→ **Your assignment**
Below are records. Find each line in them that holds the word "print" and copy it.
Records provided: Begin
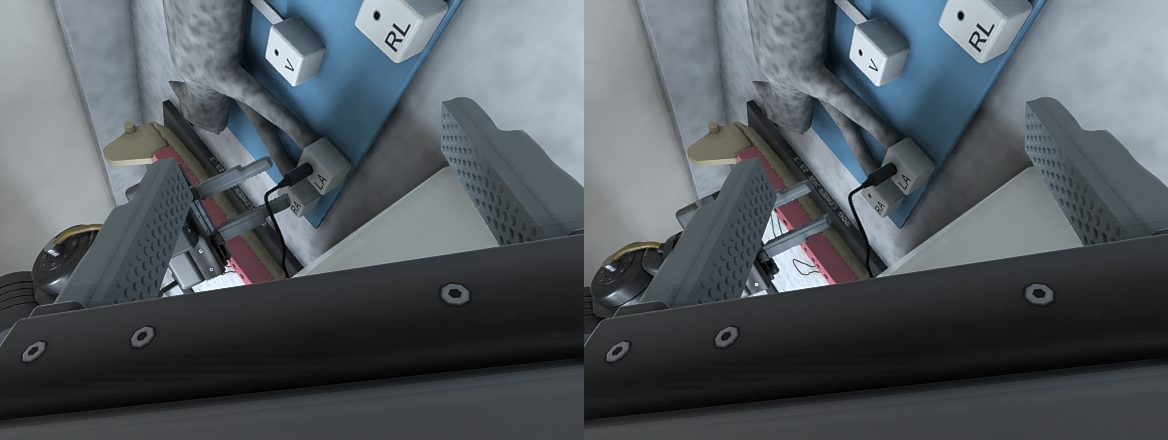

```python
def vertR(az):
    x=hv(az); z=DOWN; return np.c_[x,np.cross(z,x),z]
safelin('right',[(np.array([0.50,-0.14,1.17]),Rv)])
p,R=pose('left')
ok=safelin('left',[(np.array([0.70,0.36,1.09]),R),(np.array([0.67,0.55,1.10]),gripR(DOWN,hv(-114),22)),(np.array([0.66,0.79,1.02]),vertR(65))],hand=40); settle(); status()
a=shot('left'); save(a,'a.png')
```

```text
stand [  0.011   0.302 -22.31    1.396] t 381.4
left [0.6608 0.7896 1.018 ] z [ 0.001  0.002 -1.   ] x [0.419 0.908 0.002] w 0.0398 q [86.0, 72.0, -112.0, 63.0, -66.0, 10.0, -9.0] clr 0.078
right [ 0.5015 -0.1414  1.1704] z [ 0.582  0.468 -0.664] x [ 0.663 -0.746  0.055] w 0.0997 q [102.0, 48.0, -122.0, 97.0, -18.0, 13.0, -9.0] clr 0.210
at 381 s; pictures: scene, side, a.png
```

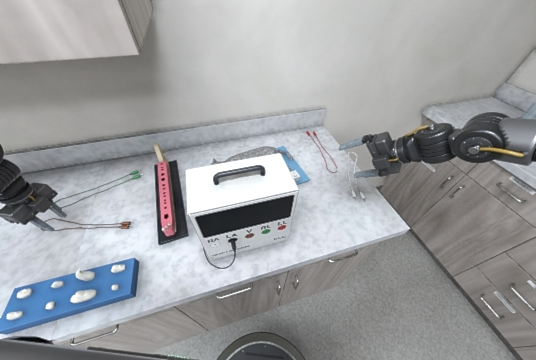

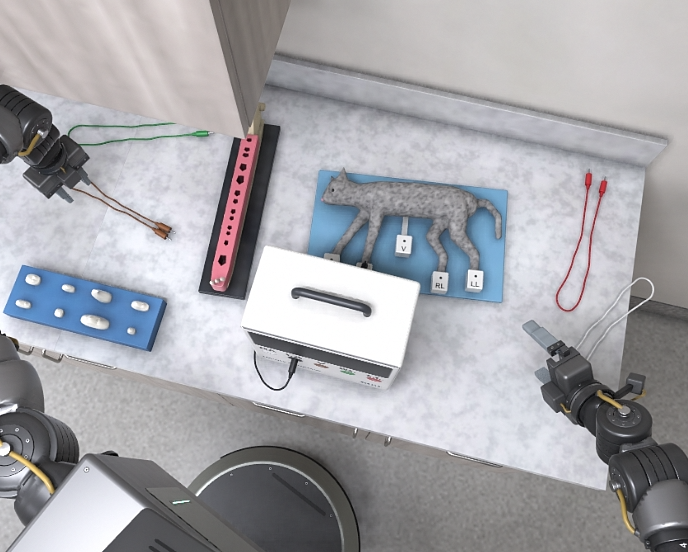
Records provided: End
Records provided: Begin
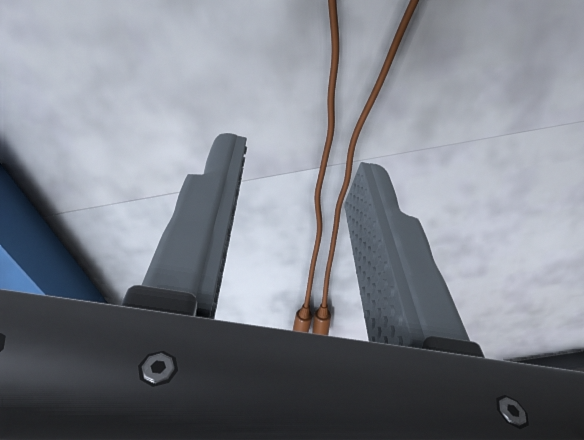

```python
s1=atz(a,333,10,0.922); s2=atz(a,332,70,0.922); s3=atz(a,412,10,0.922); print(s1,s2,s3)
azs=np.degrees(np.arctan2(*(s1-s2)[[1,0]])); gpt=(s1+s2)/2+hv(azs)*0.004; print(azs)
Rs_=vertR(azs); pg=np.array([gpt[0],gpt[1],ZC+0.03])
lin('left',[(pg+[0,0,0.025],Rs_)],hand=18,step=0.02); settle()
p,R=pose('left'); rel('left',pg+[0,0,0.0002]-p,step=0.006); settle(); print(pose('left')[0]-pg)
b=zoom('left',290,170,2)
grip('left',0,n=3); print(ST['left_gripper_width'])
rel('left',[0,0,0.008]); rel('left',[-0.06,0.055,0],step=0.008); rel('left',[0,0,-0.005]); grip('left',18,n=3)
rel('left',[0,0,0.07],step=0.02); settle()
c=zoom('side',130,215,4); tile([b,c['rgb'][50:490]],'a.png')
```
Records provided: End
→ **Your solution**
s1=atz(a,333,10,0.922); s2=atz(a,332,70,0.922); s3=atz(a,412,10,0.922); print(s1,s2,s3)
azs=np.degrees(np.arctan2(*(s1-s2)[[1,0]])); gpt=(s1+s2)/2+hv(azs)*0.004; print(azs)
p,R=pose('left'); rel('left',pg+[0,0,0.0002]-p,step=0.006); settle(); print(pose('left')[0]-pg)
grip('left',0,n=3); print(ST['left_gripper_width'])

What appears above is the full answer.